Left on my own, I make reading decisions unpredictably, intuitively. I careen, one book suggesting another, choices influenced by sudden and often tangential enchantments. For example, a few years ago I realized that I’d been missing the irresistible pull of traditional storytelling. I felt that so much contemporary fiction I was reading seemed focused on post-modern gimmicks, authorial self-displays, distracting intrusions, rather than deep development of character and direct narrative. So I decided to read some of the adventure novels I’d missed reading as a boy, tales by Robert Louis Stevenson, H.G. Wells, Jack London, Arthur Conan Doyle, and others.

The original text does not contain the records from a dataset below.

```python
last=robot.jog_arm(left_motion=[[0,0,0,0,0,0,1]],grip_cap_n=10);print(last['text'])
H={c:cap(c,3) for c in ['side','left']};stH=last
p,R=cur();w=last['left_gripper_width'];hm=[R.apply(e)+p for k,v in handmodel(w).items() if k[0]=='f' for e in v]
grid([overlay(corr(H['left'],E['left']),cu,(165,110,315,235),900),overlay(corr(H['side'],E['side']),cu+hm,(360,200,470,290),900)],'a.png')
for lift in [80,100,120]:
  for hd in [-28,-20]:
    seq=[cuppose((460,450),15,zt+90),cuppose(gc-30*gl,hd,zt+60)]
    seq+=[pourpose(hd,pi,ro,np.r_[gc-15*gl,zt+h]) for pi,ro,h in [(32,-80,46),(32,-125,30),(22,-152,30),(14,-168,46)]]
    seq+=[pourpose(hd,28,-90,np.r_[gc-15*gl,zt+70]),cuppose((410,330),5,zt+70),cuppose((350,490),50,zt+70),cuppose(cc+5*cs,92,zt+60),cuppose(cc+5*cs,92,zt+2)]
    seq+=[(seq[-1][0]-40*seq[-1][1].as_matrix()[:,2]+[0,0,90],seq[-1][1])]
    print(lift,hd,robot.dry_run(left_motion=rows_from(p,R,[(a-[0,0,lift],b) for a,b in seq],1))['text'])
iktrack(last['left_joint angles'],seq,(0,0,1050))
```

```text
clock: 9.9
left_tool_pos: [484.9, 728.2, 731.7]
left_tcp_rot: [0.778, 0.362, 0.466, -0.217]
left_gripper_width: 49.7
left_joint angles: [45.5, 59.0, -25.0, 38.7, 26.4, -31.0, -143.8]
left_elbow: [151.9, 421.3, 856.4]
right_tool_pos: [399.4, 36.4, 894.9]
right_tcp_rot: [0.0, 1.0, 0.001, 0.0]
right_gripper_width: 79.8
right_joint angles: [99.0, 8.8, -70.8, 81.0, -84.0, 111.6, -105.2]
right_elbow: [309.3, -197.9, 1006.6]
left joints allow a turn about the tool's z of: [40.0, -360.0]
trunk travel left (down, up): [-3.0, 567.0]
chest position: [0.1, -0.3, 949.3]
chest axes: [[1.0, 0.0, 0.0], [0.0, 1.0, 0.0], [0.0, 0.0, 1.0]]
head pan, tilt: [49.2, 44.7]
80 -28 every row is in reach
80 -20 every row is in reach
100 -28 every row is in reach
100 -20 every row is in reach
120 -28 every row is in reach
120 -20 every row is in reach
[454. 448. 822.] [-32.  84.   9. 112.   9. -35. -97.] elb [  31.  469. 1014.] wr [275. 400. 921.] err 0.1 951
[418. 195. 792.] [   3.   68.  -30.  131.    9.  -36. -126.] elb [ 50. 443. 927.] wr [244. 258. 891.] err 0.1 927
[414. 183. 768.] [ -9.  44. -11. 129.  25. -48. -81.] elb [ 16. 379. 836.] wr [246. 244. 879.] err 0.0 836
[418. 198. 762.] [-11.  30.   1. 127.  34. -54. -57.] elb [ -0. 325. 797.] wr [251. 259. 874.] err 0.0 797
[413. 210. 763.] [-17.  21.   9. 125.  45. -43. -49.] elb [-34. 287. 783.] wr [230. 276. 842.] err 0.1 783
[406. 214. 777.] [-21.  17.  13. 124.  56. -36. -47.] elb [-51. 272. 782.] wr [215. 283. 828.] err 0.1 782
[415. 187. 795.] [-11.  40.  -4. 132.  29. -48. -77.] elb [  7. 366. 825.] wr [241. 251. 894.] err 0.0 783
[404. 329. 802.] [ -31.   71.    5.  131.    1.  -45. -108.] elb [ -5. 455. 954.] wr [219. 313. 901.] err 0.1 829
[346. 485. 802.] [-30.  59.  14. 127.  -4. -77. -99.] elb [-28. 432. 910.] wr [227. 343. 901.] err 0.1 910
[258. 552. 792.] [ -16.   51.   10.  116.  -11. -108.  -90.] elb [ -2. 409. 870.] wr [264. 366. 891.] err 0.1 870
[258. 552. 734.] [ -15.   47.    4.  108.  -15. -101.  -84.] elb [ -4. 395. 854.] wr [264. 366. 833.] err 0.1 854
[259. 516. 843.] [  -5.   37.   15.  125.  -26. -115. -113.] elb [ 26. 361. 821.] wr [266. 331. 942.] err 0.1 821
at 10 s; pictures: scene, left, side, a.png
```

I began with Jules Verne. I loved A Journey to the Center of the Earth and 20,000 Leagues Under the Sea, then felt such a passionate delight in The Mysterious Island that I dropped my plan to read all those adventure novels and decided to read some more castaway novels. So I turned to Robinson Crusoe, The Swiss Family Robinson, Lord of the Flies, The Coral Island, Foe, The Island of the Day Before, The Life of Pi. After four months of being stranded on the island of castaway literature, I mentioned it all to a friend who told me not to forget Shakespeare’s The Tempest. So I came to The Tempest out of fascination with castaway stories, which is like coming to The Merchant of Venice out of fascination with investment stories. But there you are, that’s how I read.
And now, at least for the next three months, I must continue to subdue my exuberance for following oddball tangents, and pick up another book of new fiction from the vast piles that are accumulating on my Judge Shelf.
But I’m already dreaming about next year’s possibilities. There are all those adventure novels, abandoned when I skipped over to the castaway novels. And there’s Alexandra Styron’s memoir of her father William Styron (father-daughter writers! I should read Erica Heller’s memoir of her father Joseph, and re-read Kaylie Jones’s memoir of her father James, and ask my independent bookseller friends to recommend some others), which makes me want to read a copy of James L. West’s 1998 biography of Styron, and maybe I should re-read Set This House on Fire to see if I still love Styron’s least-admired novel as much as I did in 1970, which reminds me that back then I admired Walker Percy so much and still haven’t read the Percy biography I’ve had on my shelf for years.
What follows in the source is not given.